Less than two minutes later, a second suicide attacker driving a car rigged with 50kg of explosives struck about 10 metres away, the official said.
In the chaotic aftermath, volunteers tried to extinguish bodies still aflame from the blast by covering them with their sweaters and blankets.
“The sheer scale of the destruction is an indication as to how powerful the explosives were,” Al Jazeera’s Zeina Khodr, reporting from near the site on Tuesday, said.
The official Iranian news agency, IRNA, quoted a Foreign Ministry spokesman as saying the bombings were “an inhuman crime and spiteful act done by Zionists and their mercenaries”. Israel denied any links.

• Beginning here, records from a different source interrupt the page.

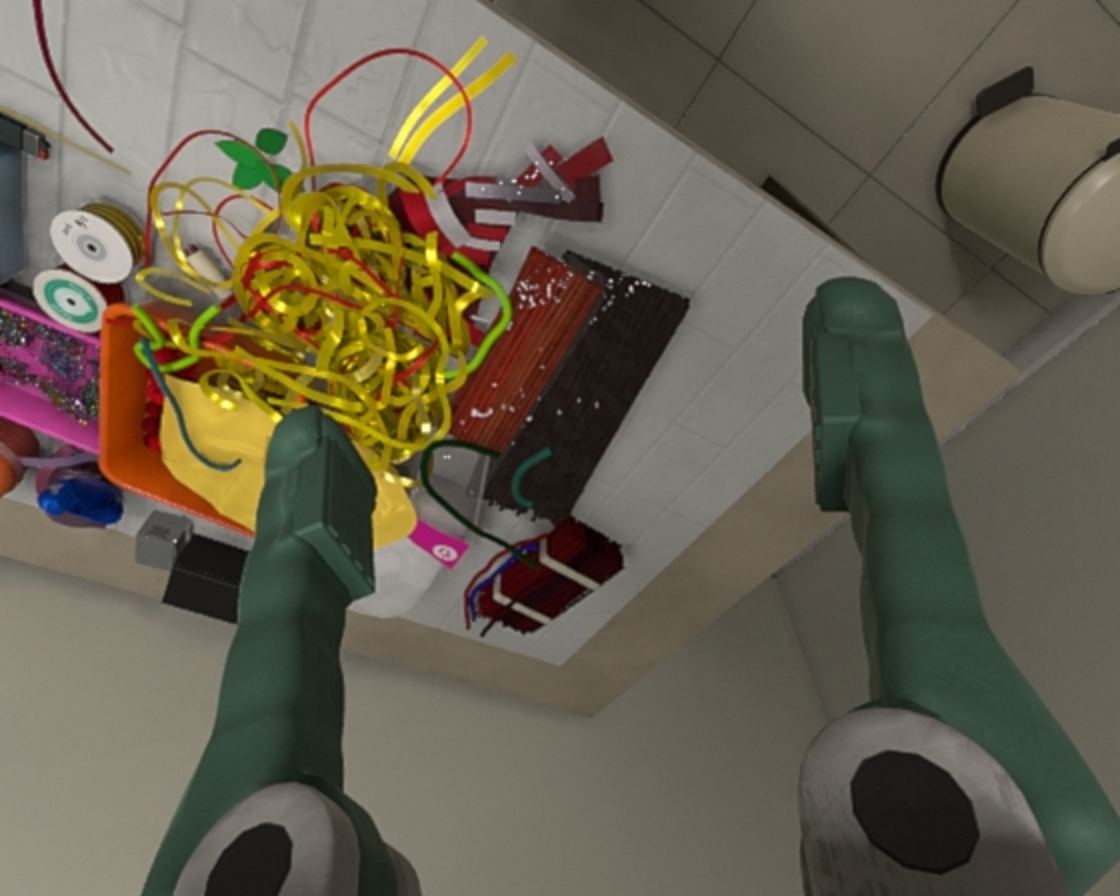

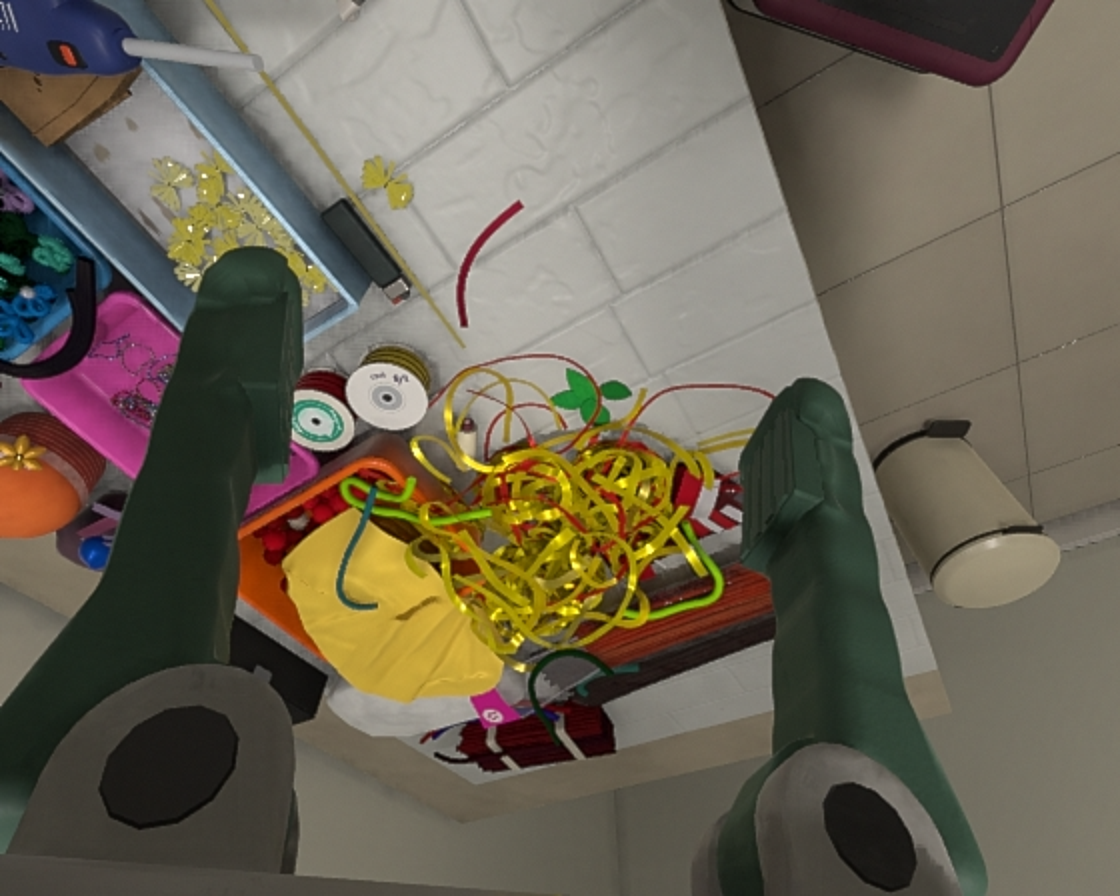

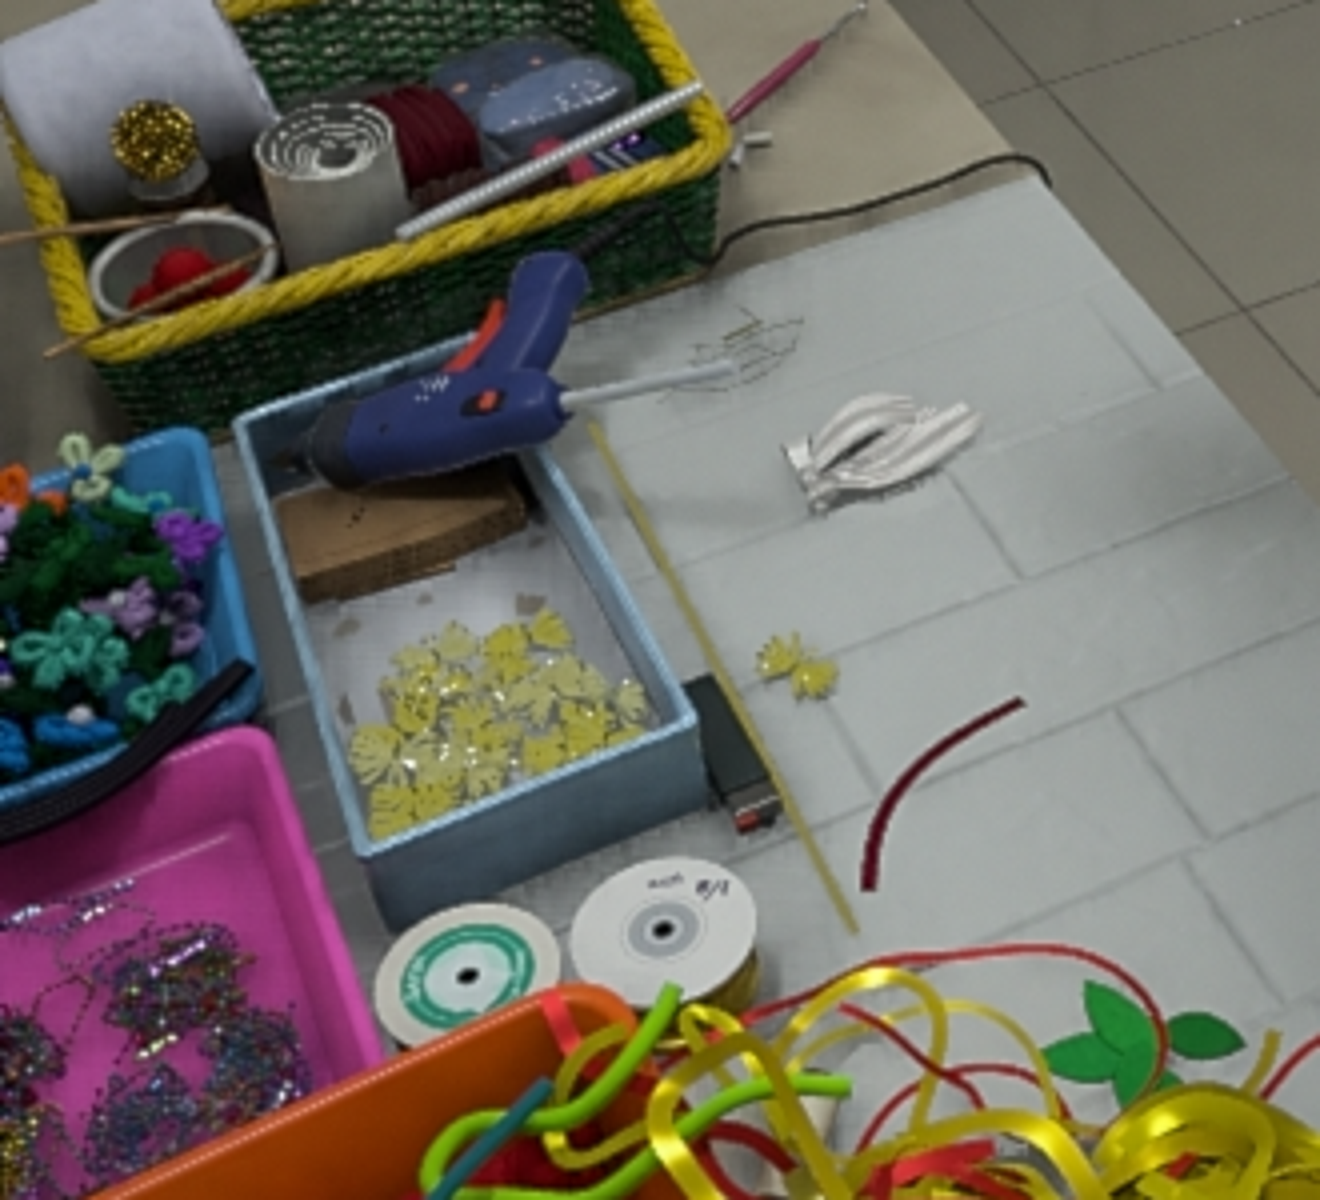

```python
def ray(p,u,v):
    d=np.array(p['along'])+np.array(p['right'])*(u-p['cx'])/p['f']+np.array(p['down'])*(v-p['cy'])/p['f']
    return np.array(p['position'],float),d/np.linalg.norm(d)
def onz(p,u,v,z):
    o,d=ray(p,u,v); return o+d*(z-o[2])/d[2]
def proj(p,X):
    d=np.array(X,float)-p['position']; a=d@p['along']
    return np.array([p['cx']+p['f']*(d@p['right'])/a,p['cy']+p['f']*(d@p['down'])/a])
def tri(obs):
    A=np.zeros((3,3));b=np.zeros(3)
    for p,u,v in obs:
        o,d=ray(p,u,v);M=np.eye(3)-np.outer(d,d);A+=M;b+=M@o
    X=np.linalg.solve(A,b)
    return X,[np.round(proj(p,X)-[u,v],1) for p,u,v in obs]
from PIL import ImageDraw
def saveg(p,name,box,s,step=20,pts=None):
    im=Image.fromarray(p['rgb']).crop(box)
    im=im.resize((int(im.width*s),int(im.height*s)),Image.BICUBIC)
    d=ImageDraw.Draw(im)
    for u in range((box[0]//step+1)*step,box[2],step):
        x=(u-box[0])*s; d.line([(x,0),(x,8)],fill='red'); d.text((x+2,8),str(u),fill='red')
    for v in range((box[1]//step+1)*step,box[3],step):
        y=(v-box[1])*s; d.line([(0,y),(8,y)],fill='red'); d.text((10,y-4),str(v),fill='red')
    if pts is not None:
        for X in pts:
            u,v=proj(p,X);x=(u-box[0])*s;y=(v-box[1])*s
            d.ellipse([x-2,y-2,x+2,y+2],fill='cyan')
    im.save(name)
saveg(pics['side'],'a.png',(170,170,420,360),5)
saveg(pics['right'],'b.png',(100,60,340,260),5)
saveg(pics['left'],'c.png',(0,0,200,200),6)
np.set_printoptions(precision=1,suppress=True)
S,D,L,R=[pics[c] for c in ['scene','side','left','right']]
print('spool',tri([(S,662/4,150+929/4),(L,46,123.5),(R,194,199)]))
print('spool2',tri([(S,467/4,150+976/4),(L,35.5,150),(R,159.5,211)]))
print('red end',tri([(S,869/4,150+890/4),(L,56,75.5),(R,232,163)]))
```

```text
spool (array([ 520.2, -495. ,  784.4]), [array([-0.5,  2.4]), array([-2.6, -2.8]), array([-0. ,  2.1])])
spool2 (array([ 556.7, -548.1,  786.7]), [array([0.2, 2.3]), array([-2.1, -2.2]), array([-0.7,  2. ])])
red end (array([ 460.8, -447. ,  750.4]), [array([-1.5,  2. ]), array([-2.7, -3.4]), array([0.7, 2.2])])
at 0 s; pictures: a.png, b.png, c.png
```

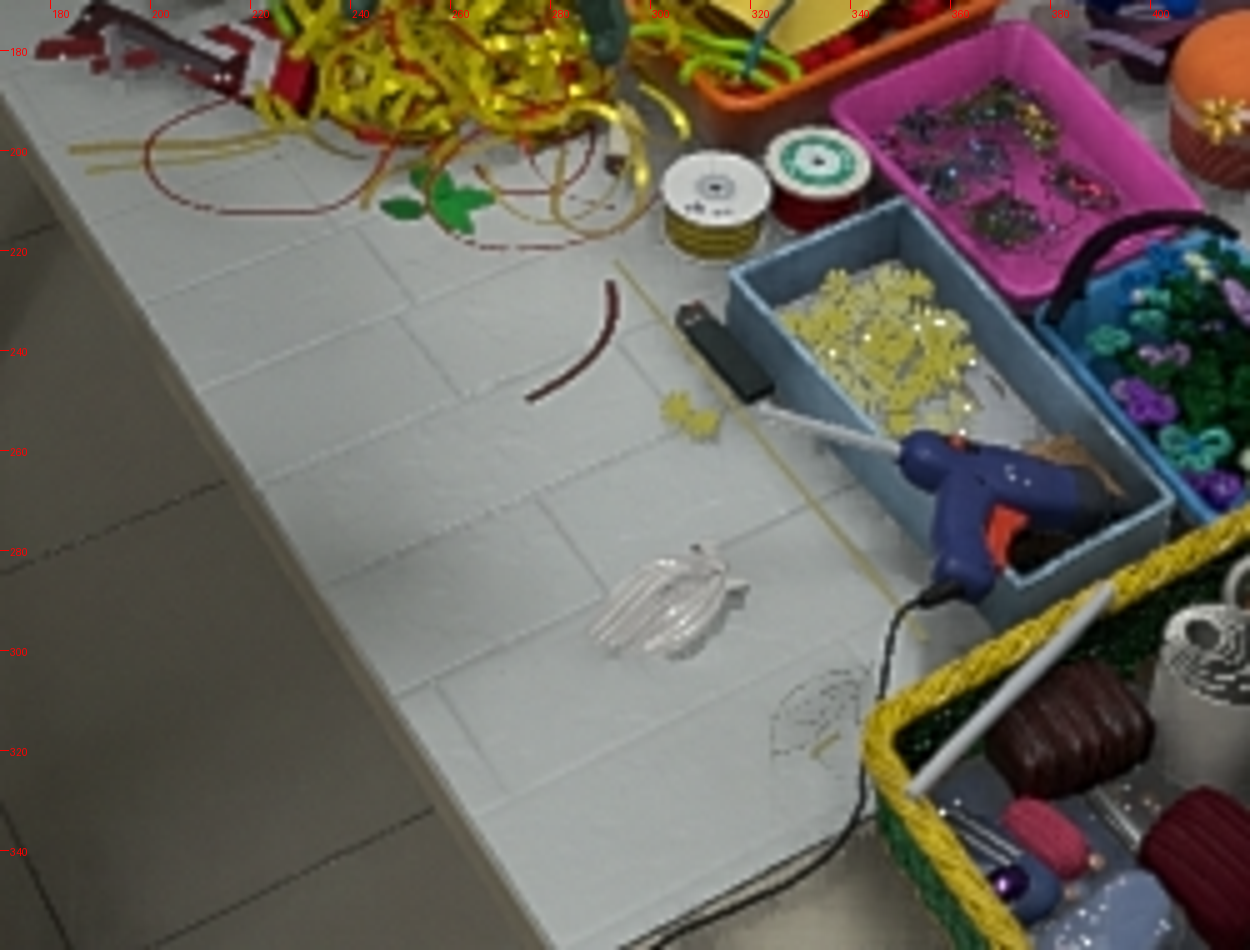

Syria’s government said the attacks “reek of petrodollars” – a reference to oil-rich Gulf Arab countries such as Saudi Arabia and Qatar that back the rebellion against Damascus.
‘Martyrdom operation’
The Abdullah Azzam Brigades, which has previously fired rockets at Israel from Lebanese territory, claimed responsibility for the Beirut attack in a Twitter post.
“This is a double-martyrdom operation carried out by two heroes from the heroic Sunnis of Lebanon,” Sirajeddin Zreikat, a member of the group, said.
“Operations will continue in Lebanon until two demands are met: first, withdrawing Hezbollah members from Syria; second, release our prisoners from jails of injustice in Lebanon.”
Ali Mikdad, a Hezbollah politician, told the local Lebanese staion, Al-Mayadeen TV: “We tell those who carried out the attack, you will not be able to break us. We got the message and we know who sent it and we know how to retaliate.”
The bombing is expected to pull Lebanon further into a conflict that has torn apart the deeply divided country, and came as Assad’s troops, aided by Hezbollah fighters, captured a key town near the Lebanese border from rebels.
The Syrian army’s border offensive is part of a larger government push that started last month and has seen forces loyal to Assad firmly seizing the momentum in the war, taking one rebel stronghold after another.